Most of the time is like that:

Online mode: AJAX requests to server;

Offline mode: No AJAX request, but instead call a JS funtion that is
the equivalent for the AJAX call, but with local stored data.

For example, in my application I have another layer above the ajax
request and a map for ajax -> local

something like that:

action_1: {on: local_action_1, off: ajax_action_1}

and in my app I use Request.do(action_1), where Request is a class
that will verify is is online or offline mode and will do the
corresponding action.

A more clear example would be:

Lets say that we have an app with all countries from the world and
clicking on a country will render a list of towns from that country.
Also, many filters can be applied.
This is an AJAX request that will query server like /get_towns?
country_id=x&min_pop_size=y&any_number_of_filter_params and server
will respond with a JSON with the filtered list.
It is imposible to cache all combination of filters.
Now, if is it offline mode, no request is done, instead a get_towns
(country_id,filter_obj) local function is called that will get the
filtered list from local DB and will return same JSON format as the
ajax request.

Hope things are clearer now.

ways (security mainly)

On May 28, 5:42 pm, nightingale1785 <[email protected]> wrote:
> I read the google gears documents.
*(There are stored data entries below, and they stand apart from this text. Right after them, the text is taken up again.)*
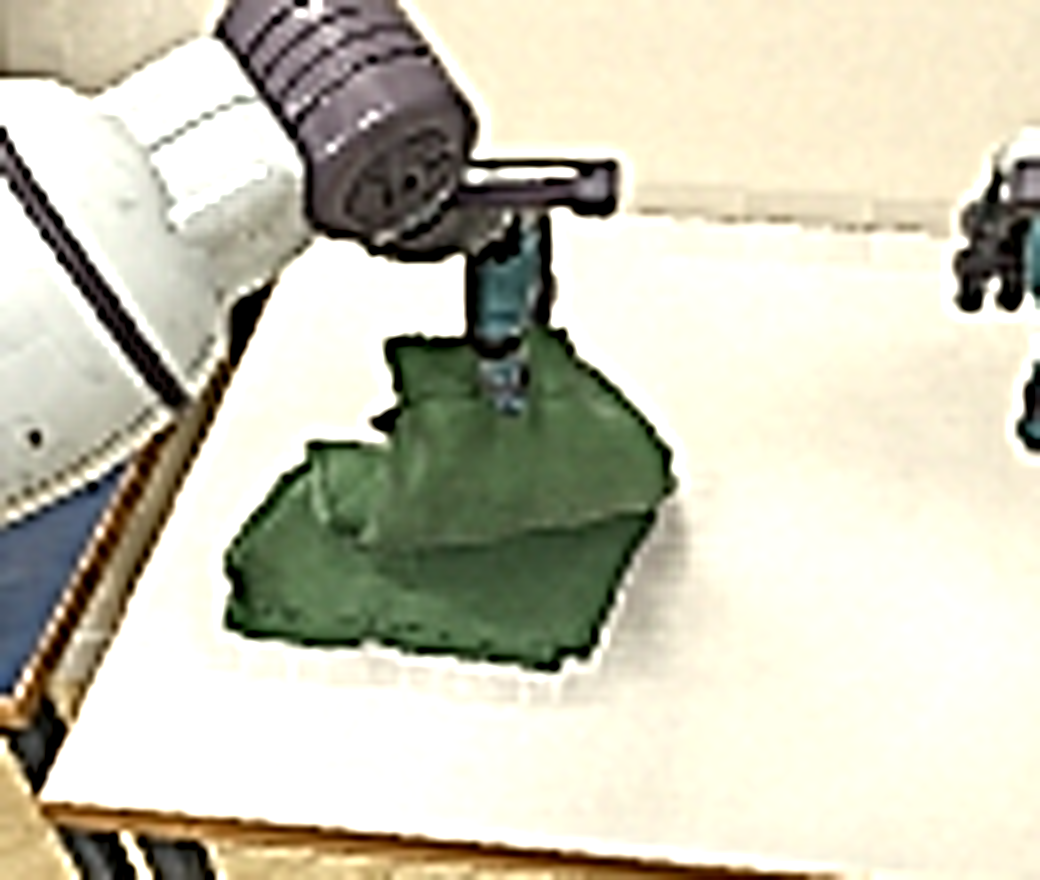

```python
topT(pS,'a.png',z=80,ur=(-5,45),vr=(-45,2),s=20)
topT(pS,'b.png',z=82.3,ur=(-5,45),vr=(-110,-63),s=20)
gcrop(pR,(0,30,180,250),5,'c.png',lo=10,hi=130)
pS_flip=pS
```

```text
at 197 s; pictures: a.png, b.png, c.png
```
But I still have too many questions
> on my mind.
>
> I still dont understand how to make Ajax applications work offline?
>
> How do we cache the Ajax response?
>
> As far as I understand,  when any ajax request is given from the
> application,
>
> 1. Initialize gears.
>
> 2. Try to get the response from the local server. (How do we put that
> in the local server? Can we give Ajax URL request in the manifest.json
> to be cached?)
>
> 3. If not available, Give the server request.
>
> Is this the way it works?
>
> I know Its a dumb question . Some one please answer. I am lost!